8. A display device comprising the display panel of claims 1-7.

9. The display device of claim 8, wherein the display panel further comprises a third driving module; the third driving module is arranged in the non-folding area;

the third driving module is correspondingly connected with the sub-pixels of the non-folding area and is used for driving the sub-pixels of the non-folding area to emit light;

the display device further comprises a first driving chip and a second driving chip, wherein the first driving module and the second driving module are connected with the first driving chip, and the third driving module is connected with the second driving chip;

the first driving chip is used for controlling the first driving module and the second driving module to provide driving current for the sub-pixels of the folding area, and the second driving chip is used for controlling the third driving module to provide driving current for the sub-pixels of the non-folding area.

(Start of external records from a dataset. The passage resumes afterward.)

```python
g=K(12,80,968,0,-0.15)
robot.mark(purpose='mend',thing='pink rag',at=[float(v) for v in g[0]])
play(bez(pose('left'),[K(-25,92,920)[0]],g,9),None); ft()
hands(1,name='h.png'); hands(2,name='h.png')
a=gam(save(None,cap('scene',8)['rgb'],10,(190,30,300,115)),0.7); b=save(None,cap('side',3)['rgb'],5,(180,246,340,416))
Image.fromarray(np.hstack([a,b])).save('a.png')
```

10. A driving method of a display panel, wherein the display panel includes a folding area and a non-folding area; the display panel further comprises a plurality of sub-pixels, a plurality of first driving modules and a plurality of second driving modules;

at least one first driving module and at least one second driving module are correspondingly connected with the same sub-pixel of the folding area, and the first driving module and the second driving module are used for driving the sub-pixel of the folding area to emit light;

the driving method of the display panel comprises the following steps:

the first driving module and the second driving module supply driving current to the sub-pixels of the folding region simultaneously or in a time-sharing manner.